Glassdoor.com is a Yelp of sorts for employees to review their employers.
It showcases anonymous employee reviews and ratings.
Big companies and hot start-ups orchestrate inclusion on these “Best Places to Work” lists.
They hire reputation management firms to help manage their Glassdoor image.
Stuff the Glassdoor site with positive employee reviews.
SMBs and non-technology companies won’t make a Glassdoor vanity list of top employers.
Nor do they have the budgets or manpower to pay a third party firm to manipulate their online image on Glassdoor and other sites.
For our clients, commercial insurance agent/brokers, the challenge is to – at a minimum – make sure your company’s Glassdoor reviews won’t hurt your efforts to attract and recruit potential employees.
Like it not, potential employees will read Glassdoor reviews when doing their due diligence on your company.
I know because they tell me that they do.
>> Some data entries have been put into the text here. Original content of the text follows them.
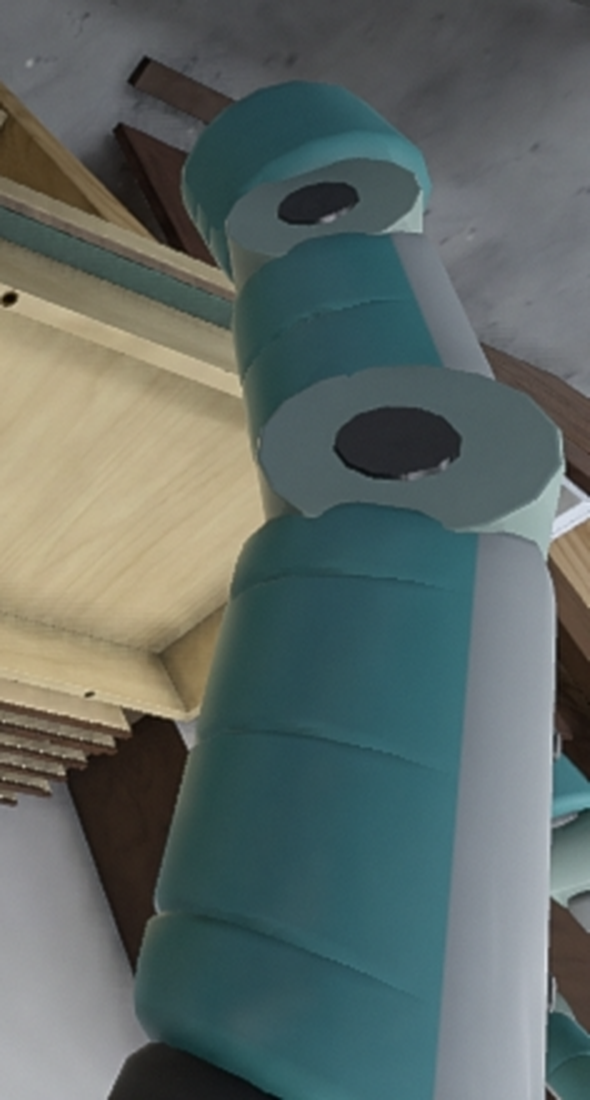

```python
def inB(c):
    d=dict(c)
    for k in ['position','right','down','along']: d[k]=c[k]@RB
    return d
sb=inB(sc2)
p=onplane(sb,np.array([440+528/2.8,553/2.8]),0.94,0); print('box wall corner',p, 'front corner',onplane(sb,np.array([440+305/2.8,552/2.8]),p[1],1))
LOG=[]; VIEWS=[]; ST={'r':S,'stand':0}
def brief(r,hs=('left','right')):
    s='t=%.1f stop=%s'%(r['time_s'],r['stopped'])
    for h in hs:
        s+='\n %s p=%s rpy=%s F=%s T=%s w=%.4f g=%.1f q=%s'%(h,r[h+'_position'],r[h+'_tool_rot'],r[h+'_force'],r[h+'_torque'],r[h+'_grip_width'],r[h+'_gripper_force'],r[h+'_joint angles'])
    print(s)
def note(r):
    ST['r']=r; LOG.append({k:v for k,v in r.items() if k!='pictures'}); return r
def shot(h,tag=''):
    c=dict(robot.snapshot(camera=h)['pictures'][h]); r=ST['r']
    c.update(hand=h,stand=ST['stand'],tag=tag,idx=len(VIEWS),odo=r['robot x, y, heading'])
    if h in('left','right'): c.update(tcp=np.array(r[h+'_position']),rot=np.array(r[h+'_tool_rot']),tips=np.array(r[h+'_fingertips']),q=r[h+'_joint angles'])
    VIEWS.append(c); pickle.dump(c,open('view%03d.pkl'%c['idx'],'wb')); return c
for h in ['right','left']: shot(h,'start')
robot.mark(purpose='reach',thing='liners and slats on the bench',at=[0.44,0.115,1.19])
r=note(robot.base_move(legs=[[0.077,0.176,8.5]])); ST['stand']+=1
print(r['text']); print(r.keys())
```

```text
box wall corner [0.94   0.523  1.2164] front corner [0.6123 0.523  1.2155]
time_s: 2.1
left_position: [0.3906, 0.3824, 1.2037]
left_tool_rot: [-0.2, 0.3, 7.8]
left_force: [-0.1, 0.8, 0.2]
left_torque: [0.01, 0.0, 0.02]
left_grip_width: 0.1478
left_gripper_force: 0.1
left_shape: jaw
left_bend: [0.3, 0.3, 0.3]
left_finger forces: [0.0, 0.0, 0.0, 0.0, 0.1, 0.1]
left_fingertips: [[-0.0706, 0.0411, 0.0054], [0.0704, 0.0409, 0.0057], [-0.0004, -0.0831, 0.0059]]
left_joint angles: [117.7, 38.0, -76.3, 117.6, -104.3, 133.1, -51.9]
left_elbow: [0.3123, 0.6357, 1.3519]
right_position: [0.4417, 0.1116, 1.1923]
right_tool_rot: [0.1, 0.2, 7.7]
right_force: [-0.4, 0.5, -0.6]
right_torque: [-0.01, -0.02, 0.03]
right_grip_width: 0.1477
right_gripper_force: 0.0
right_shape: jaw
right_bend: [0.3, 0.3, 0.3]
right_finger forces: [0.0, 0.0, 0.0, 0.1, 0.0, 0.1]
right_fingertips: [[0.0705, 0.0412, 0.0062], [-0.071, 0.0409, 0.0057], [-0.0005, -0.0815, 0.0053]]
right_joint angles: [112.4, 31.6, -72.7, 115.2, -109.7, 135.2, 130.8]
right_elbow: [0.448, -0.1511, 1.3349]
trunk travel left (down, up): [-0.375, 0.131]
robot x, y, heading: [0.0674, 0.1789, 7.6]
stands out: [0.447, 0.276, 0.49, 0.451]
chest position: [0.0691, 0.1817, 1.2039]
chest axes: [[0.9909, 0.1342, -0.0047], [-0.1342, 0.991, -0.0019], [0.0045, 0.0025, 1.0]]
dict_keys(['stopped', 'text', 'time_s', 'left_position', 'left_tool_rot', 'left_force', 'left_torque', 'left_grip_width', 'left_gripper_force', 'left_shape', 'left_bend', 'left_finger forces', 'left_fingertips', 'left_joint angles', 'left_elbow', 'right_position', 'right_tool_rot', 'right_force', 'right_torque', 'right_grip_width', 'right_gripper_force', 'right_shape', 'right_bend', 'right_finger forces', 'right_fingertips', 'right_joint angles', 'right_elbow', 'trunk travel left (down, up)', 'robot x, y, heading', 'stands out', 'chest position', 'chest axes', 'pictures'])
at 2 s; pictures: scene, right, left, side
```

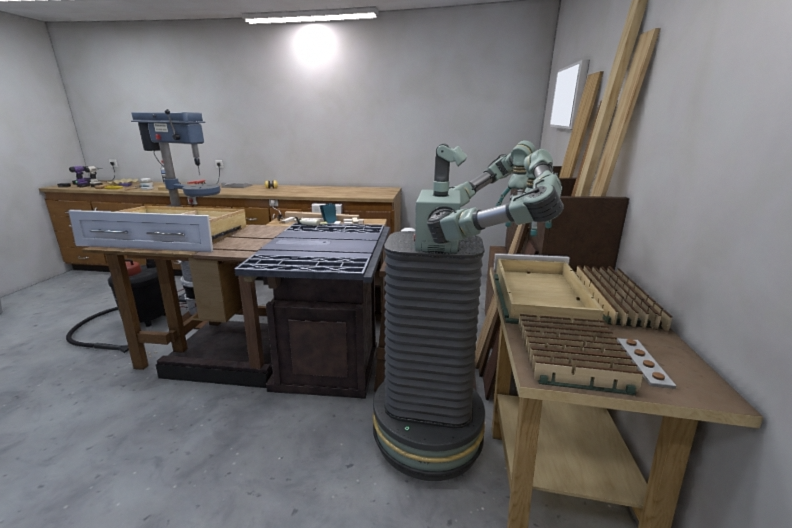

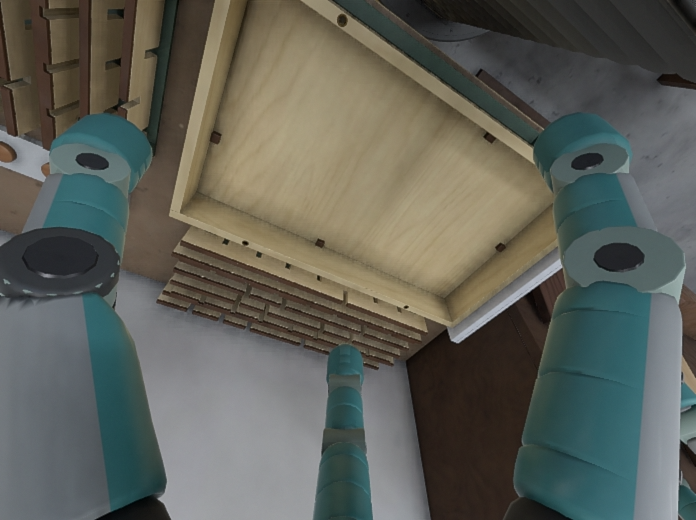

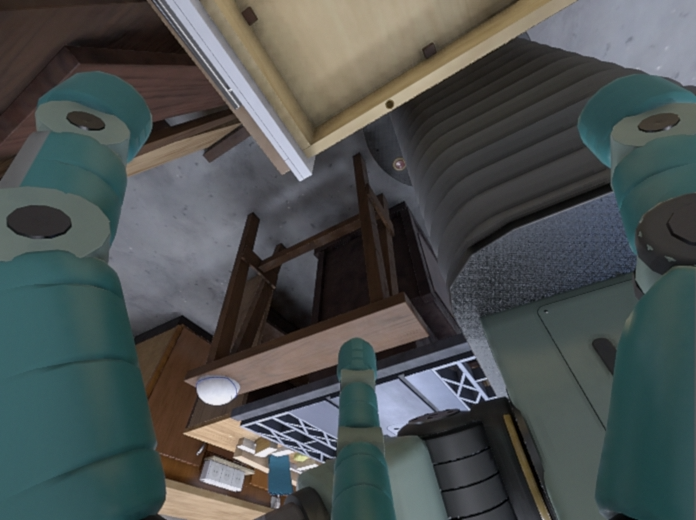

I’ve had a couple of candidates recently cite our client’s negative Glassdoor reviews as part of their reason for not moving forward with interviewing.
Now, most candidates are shrewd enough to know that Glassdoor feedback needs to be taken with a big grain of salt.
That Glassdoor feedback on a SMB business is such a small sample size that one or two angry, disgruntled ex-employees can affect the company’s overall rating and leave a mark.
My advice to clients: have a plan to encourage your many happy employees to post positive Glassdoor reviews to refresh and improve the overall impression.
Don’t script these employee Glassdoor reviews.
Don’t pay employees to do it.
Don’t ask every employee to do it at the same time either.
Do come up with a schedule – perhaps once a month – to remind yourself to remind your best and happiest employees to please go on Glassdoor and write a genuine, honest review about your company.
You can – assuming, of course, that your company is indeed a great place to work – turn Glassdoor reviews from a recruiting obstacle into a recruiting advantage.